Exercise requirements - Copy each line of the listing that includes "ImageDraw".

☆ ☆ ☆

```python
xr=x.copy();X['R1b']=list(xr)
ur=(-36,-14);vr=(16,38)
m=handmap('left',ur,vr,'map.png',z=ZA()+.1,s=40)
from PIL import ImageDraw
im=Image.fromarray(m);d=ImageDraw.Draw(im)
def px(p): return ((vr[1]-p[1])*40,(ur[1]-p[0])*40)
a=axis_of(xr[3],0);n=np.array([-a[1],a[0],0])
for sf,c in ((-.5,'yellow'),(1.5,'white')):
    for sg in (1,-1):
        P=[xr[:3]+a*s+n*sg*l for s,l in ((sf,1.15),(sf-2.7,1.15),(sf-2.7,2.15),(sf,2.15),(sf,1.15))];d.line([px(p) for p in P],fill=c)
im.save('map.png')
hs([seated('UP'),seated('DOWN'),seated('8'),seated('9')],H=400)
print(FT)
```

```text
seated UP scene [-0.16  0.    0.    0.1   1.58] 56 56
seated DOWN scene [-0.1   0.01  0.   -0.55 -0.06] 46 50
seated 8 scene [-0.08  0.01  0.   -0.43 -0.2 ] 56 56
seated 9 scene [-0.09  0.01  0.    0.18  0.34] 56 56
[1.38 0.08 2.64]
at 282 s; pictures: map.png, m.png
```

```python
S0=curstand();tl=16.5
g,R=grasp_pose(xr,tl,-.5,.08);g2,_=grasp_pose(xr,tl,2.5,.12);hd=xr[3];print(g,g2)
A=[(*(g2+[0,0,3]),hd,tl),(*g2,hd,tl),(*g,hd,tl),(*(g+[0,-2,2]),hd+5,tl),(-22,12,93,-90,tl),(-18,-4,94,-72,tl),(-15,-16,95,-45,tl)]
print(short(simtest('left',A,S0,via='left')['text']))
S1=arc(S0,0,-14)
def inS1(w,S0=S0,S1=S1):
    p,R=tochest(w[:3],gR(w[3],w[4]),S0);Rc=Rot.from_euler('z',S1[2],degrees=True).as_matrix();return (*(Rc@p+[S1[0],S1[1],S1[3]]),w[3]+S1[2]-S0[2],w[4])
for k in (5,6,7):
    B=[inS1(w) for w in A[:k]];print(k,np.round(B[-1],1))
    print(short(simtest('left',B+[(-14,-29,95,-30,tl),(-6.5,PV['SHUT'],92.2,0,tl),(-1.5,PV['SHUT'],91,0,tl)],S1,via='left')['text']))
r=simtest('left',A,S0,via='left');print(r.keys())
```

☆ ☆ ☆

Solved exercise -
from PIL import ImageDraw
im=Image.fromarray(m);d=ImageDraw.Draw(im)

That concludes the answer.